The Union troops, for the most part, were neither so new to war nor so poorly armed as the Confederates, many of them having been in the fights of Henry and Donelson, and the entire army being equipped with the latest improved firearms.
But, considering all things, history must march these two armies of blue and gray down the years, bannered with a fadeless glory; and the great National Park which the government has established on their battle field is a beautiful and impartial testimonial which will speak to the centuries.
To the friends and schoolmates of my youth who were among the killed of this great struggle, my heart has paid sixty years of silent tribute. My last glimpses of some of them, as the smoke of the conflict wrapped them in its thundering folds, have become vivid and cherished memories. It is the strange way of nature that the vanished spirits of my comrades linger in my vision as boys in the joyous flush of life’s morning, while I have marched far up into the gray hills of the evening twilight, and I salute them across the long stretch of years.

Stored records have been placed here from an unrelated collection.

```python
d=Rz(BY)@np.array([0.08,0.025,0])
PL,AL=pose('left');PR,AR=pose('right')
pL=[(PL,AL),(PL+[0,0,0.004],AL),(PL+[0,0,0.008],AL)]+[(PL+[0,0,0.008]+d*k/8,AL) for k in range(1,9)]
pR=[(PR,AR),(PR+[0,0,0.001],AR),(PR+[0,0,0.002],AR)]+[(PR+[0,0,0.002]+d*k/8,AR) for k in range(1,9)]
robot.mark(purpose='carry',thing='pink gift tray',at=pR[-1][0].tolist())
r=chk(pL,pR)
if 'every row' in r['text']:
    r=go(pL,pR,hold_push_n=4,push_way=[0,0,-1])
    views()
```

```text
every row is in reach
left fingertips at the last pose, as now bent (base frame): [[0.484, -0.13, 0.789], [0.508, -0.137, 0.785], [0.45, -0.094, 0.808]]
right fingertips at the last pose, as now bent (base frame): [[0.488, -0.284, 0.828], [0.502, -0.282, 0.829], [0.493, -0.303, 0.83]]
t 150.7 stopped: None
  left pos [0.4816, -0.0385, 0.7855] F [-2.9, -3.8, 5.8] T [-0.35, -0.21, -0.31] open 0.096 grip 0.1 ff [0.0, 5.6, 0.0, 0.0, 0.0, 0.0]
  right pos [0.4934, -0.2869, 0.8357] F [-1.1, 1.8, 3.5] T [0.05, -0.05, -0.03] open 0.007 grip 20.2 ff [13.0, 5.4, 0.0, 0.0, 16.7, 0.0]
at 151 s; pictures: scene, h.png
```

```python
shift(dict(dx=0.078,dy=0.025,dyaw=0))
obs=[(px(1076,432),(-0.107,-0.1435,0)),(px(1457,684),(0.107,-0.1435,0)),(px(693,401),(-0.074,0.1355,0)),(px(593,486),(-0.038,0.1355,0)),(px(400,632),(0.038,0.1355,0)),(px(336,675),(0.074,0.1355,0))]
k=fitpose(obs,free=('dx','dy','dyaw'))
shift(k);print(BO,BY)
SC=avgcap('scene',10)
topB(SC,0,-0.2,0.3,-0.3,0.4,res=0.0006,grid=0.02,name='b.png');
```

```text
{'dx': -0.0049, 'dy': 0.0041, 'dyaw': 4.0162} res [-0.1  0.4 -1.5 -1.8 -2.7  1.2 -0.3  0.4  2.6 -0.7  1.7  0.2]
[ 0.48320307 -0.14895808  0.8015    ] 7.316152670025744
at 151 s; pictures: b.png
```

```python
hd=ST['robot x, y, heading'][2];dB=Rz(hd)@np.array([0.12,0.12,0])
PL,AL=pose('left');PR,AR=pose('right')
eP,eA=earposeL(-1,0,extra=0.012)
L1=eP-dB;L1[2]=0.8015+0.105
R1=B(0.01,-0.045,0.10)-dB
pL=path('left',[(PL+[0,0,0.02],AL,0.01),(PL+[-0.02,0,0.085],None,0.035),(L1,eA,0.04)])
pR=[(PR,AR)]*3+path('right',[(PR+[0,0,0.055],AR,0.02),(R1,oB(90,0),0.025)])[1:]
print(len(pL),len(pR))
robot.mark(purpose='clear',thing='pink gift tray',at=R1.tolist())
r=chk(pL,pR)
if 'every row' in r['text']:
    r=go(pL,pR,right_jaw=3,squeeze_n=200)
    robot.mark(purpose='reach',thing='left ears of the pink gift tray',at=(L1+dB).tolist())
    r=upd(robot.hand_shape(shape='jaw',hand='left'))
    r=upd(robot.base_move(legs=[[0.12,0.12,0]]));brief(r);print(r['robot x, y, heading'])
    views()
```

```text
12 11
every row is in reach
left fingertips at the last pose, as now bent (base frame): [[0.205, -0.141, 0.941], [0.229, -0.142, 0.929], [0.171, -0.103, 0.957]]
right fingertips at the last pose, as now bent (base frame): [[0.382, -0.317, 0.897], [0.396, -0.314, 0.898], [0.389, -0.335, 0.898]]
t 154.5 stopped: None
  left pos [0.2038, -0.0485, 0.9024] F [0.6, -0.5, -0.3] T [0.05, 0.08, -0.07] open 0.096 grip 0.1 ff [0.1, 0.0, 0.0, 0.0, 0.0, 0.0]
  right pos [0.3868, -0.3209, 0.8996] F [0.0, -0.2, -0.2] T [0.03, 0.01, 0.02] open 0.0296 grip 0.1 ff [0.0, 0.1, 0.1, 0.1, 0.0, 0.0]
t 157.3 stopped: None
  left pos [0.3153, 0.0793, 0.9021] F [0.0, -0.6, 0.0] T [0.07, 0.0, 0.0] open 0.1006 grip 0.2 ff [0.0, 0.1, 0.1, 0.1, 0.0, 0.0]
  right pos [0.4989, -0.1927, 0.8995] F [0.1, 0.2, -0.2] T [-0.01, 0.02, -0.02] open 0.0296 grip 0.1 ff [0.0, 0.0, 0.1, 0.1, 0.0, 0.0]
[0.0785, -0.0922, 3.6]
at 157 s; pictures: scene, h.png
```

I had, as I thought, many narrow escapes
from death at Shiloh. At one time a cannon ball passed so near me that the current of air created by its passage almost swept me from my horse. Many bullets and grapeshot fanned me and left their unwelcome whistle in my memory.
Amid all the dangers of battle ever walks the spirit of humor, and there is no day so terrible that it fails to hold some laughable incident. I recall one such on the Shiloh field which illustrates the fact that man is the wildest creature of the animal kingdom when thoroughly frightened. Early on Monday morning a small squad of us was preparing a hasty breakfast of “hardtack” and bacon behind our line, having staked our horses out to bushes, when firing began suddenly on the line, followed by the passage of a wild-eyed rider, proclaiming the arrival of Buell at Hamburg, shouting that he was surrounding us and warning us to run for our lives. There was a large, long-haired trooper in our crowd, who made a hurried run for his horse, mounted him, and put the spurs to him, overlooking the fact that the horse was tied to a bush with a long rope. As the spurs went home in the horse’s flanks, he began wildly racing around the bush, taking as wide a circle as his line would allow. The excited trooper tossed his head from side to side, trying to keep an eye on the firing line, while the horse increased his speed and narrowed his circle as the rope gradually wound around the bush until it became so tight that it brought him to a sudden stop and sent the trooper on a flying dive to the ground. We were all laughing at him when he ended his wild race, and he was so embarrassed and humiliated that he secured a transfer to another company.
Immediately after our return to Corinth I was detailed to pilot the corps of engineers in locating the line of breastworks that was to protect our front against the advance of the Union Army from Shiloh battle field.